A conversa que emana do Estado é de que o povo não precisa se preocupar, porque “nada no acordo vai prejudicar o Equador”. Por outro lado, existe uma cláusula de confidencialidade que impede que os resultados das negociações sejam divulgados. Segundo o jurista Augusto Tandazo, mais de 90% do tratado já está fechado e ninguém sabe o que acontece atrás das postas do poder. Ora, escolados na vida real, os equatorianos bem sabem – como já alertava José Martí – que nenhum acordo feito com os Estados Unidos pode resultar em coisa boa para as gentes. Além disso, o governo tampouco caminha na direção de mudanças concretas, emancipatórias. Pelo contrário. As empresas petroleiras multinacionais seguem sendo protegidas, como é o caso da OXY, denunciada centenas de vezes pela Confederação de Nacionalidades Indígenas do Equador (Conaie). O ministro da Economia nomeado pelo presidente é um grande empresário do ramo de flores - mais importante produto de exportação do país e maior beneficiado no TLC - e mais da metade do orçamento do Equador é destinado ao pagamento da dívida externa. Dívida essa que o povo não escolheu fazer, portanto, injusta, tal como já mostrou teoricamente o historiador argentino Alejandro Olmos Gaona, no livro a Dívida Odiosa. Assim, todos os compromisso firmados por ocasião da rebelião que depôs Gutierrez não estão sendo cumpridos. Não há investimento no social e o governo assume todas as características de um Estado neoliberal.

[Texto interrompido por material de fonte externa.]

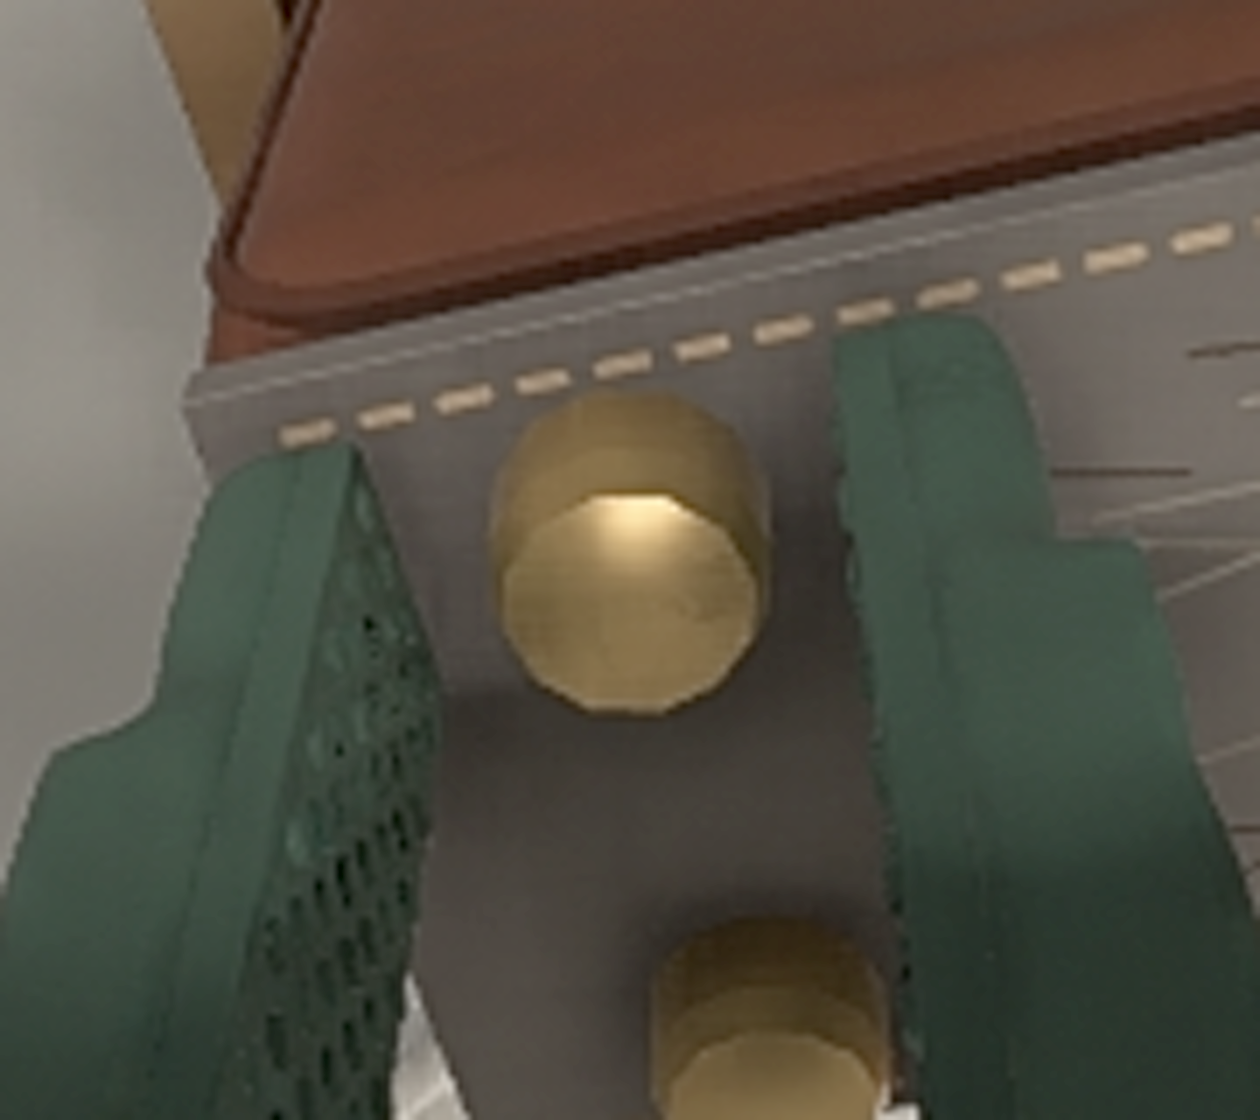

Em função disso tudo, o país vive outra vez uma onda de protestos. A população quer respostas aos acordos firmados com as gentes do Equador. Na última semana, liderados pela CONAIE, o povo realizou uma série de manifestações em praticamente todas as regiões, fazendo bloqueio das estradas e promovendo caminhadas que chegaram a reunir mais de 50 mil pessoas em algumas das grandes cidades. Muitos dos protestos foram reprimidos violentamente. Em Quito, estudantes secundaristas foram rechaçados à bala, com os policiais cobrindo o rosto para não serem identificados. Também os camponeses, no interior, tiveram de enfrentar a força policial armada, em duros conflitos regados a balas e gás lacrimogêneo. Mulheres, crianças e velhos não são respeitados, há gente ferida e muitos estão presos, conforme relatam os comunicados da CONAIE.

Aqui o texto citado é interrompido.